The angle of emergence when the ray of light travels from air to glass is 60° and the angle of emergence when the ray of light emerges from the prism into liquid is 22.02°

Explanation:

Given:

Refractive index of prism ($n_{g}$) = √3

Refractive index of liquid ($n_{l}$) = 1.3

To find:

The angle of emergence (e)

Formula:

$\frac{sin(i)}{sin(e)}=\frac{n_{1} }{n_{2} }$

Step 1:

The angle of emergence for a ray of light traveling from air to prism.

$\frac{sin(i)}{sin(e)}=\frac{n_{a} }{n_{g} }$

The refractive index of the air medium is 1. Therefore,

$\frac{sin(i)}{sin(e)}=\frac{1 }{n_{g} }$

As the ray of light is incident normally, i = 30°.

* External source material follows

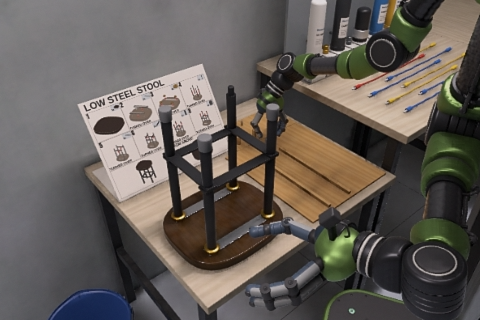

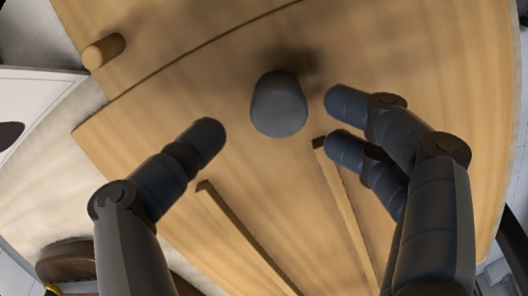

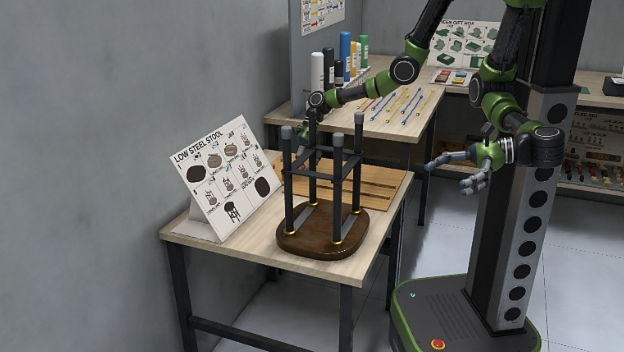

Substituting the given values, we get

$\frac{sin(30)}{sin(e)}=\frac{{1} }{\sqrt{3} }$

$sin(e)=\sqrt{3} * sin (30)$

$sin(e) = \sqrt{3} * \frac{1}{2}$

$e = sin^{-1}(\frac{\sqrt{3} }{2})$

e = 60°

Step 2:

The angle of emergence for a ray of light traveling from prism to liquid.

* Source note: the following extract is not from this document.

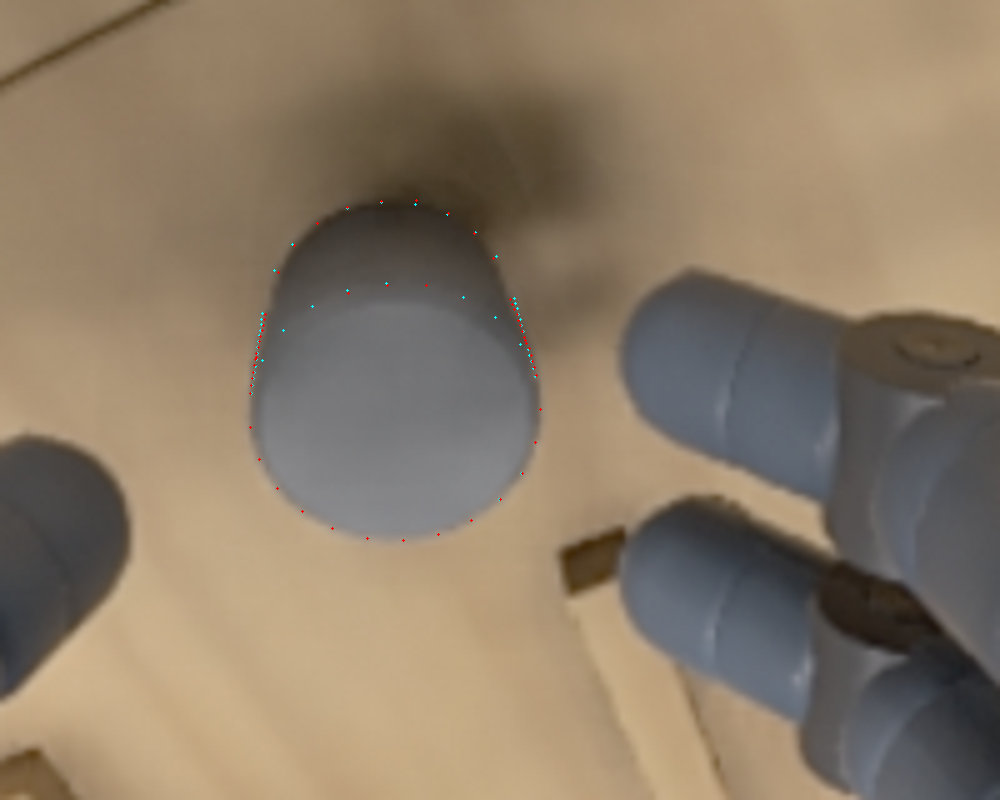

$\frac{sin(i)}{sin(e)}=\frac{n_{g} }{n_{l} }$

As the ray of light is incident normally, i = 30°.

Substituting the given values, we get

$\frac{sin(30)}{sin(e)}=\frac{{\sqrt{3} } }{1.3 }$

$sin(e)=\frac{1.3 sin (30)}{\sqrt{3}}$

$sin(e) = 0.75* \frac{1}{2}$

$e = sin^{-1}(\frac{0.75 }{2})$

e = 22.02°

Therefore, the angles of emergence are 60° and 22.02° respectively, and the angle of emergence decreases if the ray of light emerges from prism into a liquid.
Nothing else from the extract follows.